Atentados que además quedaron en un segundo plano gracias a la aplicación de una responsabilidad colectiva, normalizada y jerarquizada para atemperar agresiones contra judíos. Así ha vuelto a suceder en el último atentado contra una sinagoga, el pasado 9 de octubre, en la ciudad alemana de Halle. A este respecto, en estas páginas, David Gistau ha descrito este fenómeno con una claridad aterradora: «Los muertos volvían a ser judíos por encima de cualquier otra cosa, no alemanes, no convecinos europeos».

Tampoco son inocentes, y mucho menos humanitarias, las iniciativas propuestas por el movimiento BDS (Boicot, Desinversiones y Sanciones contra Israel), aupado a los ayuntamientos de toda España por formaciones de la izquierda regresiva –en la atinada definición de Ana Soage, profesora de Ciencias Políticas en la Universidad de Suffolk–.

Se puede, y es sano, criticar las actuaciones del Gobierno de Israel de turno como se puede criticar, y también es sano, cualquier actuación de cualquier Gobierno de cualquier país del mundo. Acabáramos. La crítica es necesaria y casi siempre ayuda a mejorar y a controlar los excesos y los errores de los que toman las decisiones. Lo que es insostenible, porque las normas de convivencia y tolerancia que nos hemos establecido a través de siglos de sangre y dolor no lo permiten, es que se haga a los judíos de todo el mundo, independientemente de donde hayan expedido su pasaporte, responsables colectivos de lo que haga Israel o, aún peor, protagonistas de mitos oscuros que aún perviven en la conciencia de todos los estratos de las sociedades modernas.

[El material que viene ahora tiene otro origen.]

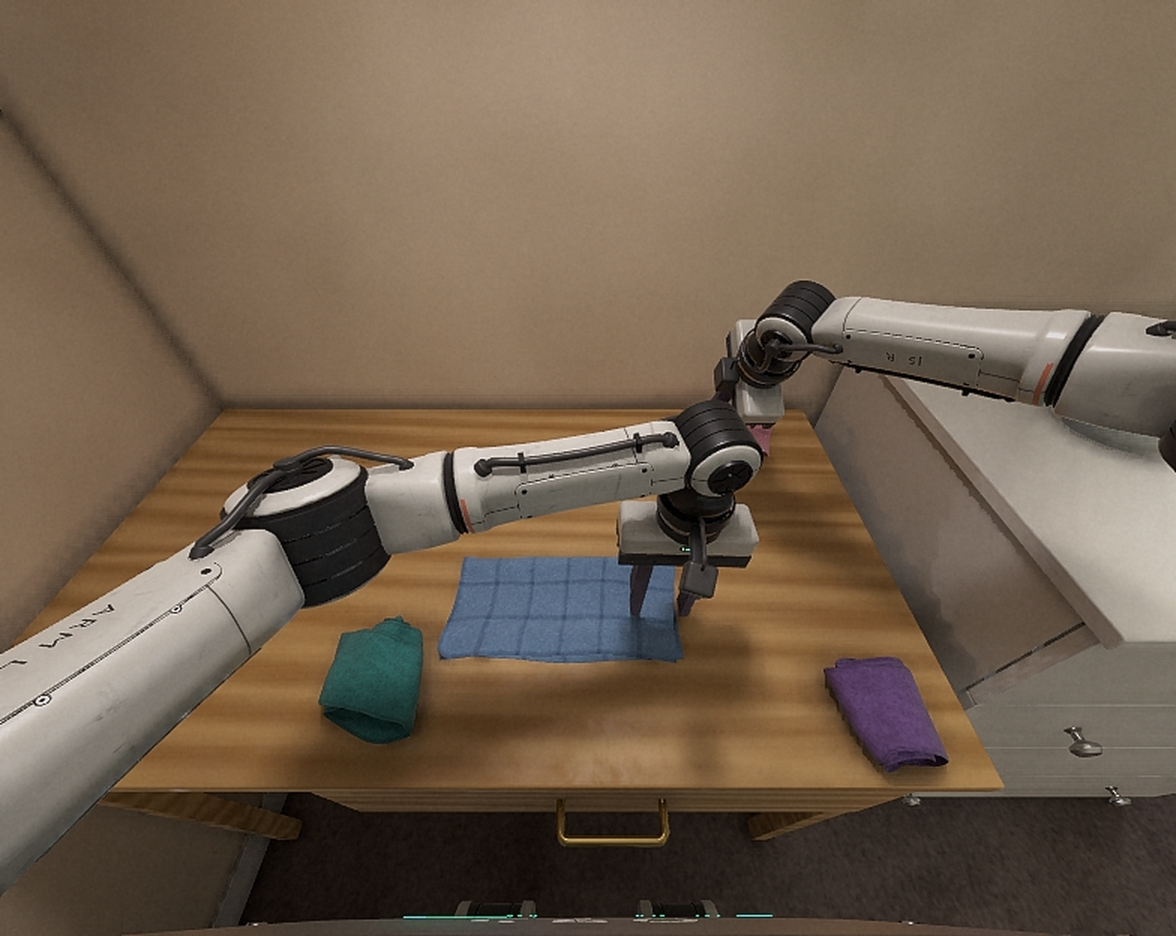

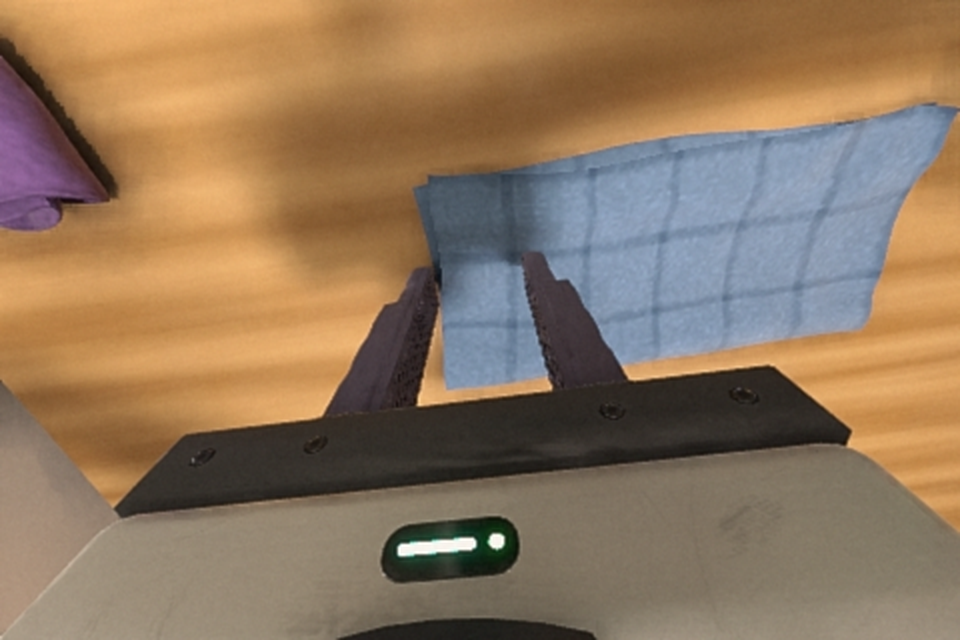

Es insostenible, también, que tenga prohibida la entrada a una ciudad un deportista, una cantante, un científico, o simplemente un ciudadano ordinario, por el mismo hecho de ser israelí. Este fenómeno concreto se llama discriminación, y así lo han determinado decenas de sentencias en los tribunales españoles tras los recursos interpuestos, entre otros, por la organización Acom, contra mociones municipales que llamaban a crear «espacios libres de apartheid israelí».

En los mismos términos se lo expresé al presidente del Gobierno, Pedro Sánchez, el pasado mes de agosto.

Está normalizado que, en sociedades libres, los judíos vivan bajo protección; que los muertos judíos queden relegados a un segundo plano y que se les responsabilice colectivamente por lo que sucede en Oriente Medio. En suma, este –definido por Gistau– «apartamiento del judío en el sentido de pertenencia», sigue latente, y no debería ser así. De lo contrario, aunque sean –seamos– ciudadanos iguales de España, Francia o Alemania, nunca dejarán de ser «el otro».

Elías Cohen es abogado, secretario general de la Federación de Comunidades Judías de España y profesor de Relaciones Internacionales en la Universidad Francisco de Vitoria.